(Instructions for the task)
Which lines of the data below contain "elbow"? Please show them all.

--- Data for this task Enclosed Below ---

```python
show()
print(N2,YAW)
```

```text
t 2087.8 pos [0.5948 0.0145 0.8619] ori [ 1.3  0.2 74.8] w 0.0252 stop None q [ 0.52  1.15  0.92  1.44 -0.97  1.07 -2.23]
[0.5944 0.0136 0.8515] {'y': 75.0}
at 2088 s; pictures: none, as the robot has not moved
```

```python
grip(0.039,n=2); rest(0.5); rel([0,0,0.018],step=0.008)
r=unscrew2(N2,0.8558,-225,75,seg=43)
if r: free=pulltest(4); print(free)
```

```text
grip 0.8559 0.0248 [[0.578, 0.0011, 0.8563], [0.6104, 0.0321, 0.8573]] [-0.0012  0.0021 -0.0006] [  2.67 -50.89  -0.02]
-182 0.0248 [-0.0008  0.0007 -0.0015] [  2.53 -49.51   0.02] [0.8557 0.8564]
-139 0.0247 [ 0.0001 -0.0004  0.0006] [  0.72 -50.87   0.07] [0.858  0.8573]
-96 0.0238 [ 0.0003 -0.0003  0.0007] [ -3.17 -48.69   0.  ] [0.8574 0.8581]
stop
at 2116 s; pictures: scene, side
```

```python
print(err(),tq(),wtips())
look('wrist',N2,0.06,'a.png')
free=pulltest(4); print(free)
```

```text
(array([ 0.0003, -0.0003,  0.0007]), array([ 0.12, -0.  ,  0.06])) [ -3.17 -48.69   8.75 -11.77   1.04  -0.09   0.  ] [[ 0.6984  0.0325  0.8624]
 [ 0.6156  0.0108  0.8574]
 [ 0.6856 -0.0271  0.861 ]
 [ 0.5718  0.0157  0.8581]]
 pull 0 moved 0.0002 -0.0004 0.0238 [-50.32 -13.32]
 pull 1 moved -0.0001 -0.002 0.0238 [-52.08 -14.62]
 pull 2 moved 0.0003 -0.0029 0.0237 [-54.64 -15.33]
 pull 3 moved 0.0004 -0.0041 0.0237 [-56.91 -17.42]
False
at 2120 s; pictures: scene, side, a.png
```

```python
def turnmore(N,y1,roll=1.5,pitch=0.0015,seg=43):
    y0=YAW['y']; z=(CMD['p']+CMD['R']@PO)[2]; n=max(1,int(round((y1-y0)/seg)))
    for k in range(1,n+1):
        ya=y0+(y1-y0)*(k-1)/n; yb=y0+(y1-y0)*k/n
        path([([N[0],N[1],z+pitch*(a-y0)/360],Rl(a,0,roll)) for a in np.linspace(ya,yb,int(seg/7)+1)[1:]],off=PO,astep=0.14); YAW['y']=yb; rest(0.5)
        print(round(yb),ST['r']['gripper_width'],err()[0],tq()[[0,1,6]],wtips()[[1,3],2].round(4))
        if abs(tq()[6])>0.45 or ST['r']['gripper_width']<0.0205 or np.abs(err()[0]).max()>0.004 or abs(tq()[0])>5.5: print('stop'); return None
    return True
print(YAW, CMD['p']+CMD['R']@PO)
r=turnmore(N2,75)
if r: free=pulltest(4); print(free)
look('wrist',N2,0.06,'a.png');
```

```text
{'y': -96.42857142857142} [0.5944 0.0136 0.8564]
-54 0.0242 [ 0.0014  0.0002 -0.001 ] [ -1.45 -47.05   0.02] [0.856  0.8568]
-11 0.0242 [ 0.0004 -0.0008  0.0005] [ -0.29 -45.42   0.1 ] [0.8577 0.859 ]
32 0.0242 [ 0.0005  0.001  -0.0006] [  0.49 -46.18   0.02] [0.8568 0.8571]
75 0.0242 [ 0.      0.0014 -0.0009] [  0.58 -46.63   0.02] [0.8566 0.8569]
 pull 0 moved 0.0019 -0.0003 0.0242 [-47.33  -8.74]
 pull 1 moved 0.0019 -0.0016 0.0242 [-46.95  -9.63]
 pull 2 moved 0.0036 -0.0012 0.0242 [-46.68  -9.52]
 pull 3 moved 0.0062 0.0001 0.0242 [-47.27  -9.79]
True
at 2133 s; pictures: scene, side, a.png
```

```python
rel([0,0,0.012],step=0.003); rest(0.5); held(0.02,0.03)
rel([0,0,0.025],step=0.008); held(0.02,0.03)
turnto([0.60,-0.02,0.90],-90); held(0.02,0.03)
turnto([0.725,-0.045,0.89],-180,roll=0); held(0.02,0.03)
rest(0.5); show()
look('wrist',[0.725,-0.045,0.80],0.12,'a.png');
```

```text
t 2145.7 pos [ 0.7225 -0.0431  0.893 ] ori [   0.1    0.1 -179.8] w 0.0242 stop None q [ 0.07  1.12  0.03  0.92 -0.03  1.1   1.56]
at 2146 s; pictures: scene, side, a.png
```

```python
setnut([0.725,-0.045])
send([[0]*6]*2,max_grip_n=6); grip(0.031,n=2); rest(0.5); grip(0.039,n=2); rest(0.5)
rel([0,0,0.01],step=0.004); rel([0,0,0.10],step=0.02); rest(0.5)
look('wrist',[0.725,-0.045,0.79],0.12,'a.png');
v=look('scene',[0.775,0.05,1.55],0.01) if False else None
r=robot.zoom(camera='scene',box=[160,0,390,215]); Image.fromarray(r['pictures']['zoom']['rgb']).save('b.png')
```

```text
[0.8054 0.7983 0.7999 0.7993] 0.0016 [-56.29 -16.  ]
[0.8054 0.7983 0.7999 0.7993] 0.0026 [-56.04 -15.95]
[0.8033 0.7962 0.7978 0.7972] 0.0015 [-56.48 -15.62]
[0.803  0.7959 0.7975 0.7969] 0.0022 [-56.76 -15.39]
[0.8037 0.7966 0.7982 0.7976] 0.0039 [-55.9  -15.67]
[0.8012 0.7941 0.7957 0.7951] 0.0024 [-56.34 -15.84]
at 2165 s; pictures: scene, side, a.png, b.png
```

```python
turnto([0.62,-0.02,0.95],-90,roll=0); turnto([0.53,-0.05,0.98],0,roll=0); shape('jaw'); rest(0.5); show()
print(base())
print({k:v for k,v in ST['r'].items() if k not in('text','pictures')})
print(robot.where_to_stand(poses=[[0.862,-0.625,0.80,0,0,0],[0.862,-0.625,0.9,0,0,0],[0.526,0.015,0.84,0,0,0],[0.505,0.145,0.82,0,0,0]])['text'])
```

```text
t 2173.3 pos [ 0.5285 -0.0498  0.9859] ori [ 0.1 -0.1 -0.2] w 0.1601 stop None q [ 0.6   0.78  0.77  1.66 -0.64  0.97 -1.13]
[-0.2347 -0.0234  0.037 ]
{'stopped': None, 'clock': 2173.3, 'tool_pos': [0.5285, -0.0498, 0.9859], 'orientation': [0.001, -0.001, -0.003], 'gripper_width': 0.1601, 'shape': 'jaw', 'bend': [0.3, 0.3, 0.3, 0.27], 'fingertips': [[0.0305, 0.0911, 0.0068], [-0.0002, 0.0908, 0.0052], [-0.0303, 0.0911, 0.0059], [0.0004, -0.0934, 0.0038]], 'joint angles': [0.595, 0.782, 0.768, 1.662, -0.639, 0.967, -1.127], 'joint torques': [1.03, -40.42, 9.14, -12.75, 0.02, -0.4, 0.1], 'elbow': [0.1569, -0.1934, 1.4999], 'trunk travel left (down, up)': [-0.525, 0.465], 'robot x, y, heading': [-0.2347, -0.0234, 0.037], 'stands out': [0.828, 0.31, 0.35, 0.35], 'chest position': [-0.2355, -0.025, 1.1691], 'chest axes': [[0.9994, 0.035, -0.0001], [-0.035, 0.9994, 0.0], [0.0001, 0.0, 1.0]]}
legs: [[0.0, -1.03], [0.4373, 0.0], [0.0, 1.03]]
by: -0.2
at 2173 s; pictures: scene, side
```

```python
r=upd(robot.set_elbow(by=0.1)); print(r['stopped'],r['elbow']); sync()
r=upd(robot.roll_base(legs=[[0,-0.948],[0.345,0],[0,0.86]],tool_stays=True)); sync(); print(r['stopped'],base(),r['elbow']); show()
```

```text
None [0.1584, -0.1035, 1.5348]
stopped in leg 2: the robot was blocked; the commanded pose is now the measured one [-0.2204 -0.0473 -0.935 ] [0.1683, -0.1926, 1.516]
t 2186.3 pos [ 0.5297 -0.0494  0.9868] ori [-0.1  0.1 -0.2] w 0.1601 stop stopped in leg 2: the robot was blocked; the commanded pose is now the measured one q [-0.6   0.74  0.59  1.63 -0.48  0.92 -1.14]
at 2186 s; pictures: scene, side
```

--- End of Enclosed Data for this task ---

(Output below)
{'stopped': None, 'clock': 2173.3, 'tool_pos': [0.5285, -0.0498, 0.9859], 'orientation': [0.001, -0.001, -0.003], 'gripper_width': 0.1601, 'shape': 'jaw', 'bend': [0.3, 0.3, 0.3, 0.27], 'fingertips': [[0.0305, 0.0911, 0.0068], [-0.0002, 0.0908, 0.0052], [-0.0303, 0.0911, 0.0059], [0.0004, -0.0934, 0.0038]], 'joint angles': [0.595, 0.782, 0.768, 1.662, -0.639, 0.967, -1.127], 'joint torques': [1.03, -40.42, 9.14, -12.75, 0.02, -0.4, 0.1], 'elbow': [0.1569, -0.1934, 1.4999], 'trunk travel left (down, up)': [-0.525, 0.465], 'robot x, y, heading': [-0.2347, -0.0234, 0.037], 'stands out': [0.828, 0.31, 0.35, 0.35], 'chest position': [-0.2355, -0.025, 1.1691], 'chest axes': [[0.9994, 0.035, -0.0001], [-0.035, 0.9994, 0.0], [0.0001, 0.0, 1.0]]}
r=upd(robot.set_elbow(by=0.1)); print(r['stopped'],r['elbow']); sync()
r=upd(robot.roll_base(legs=[[0,-0.948],[0.345,0],[0,0.86]],tool_stays=True)); sync(); print(r['stopped'],base(),r['elbow']); show()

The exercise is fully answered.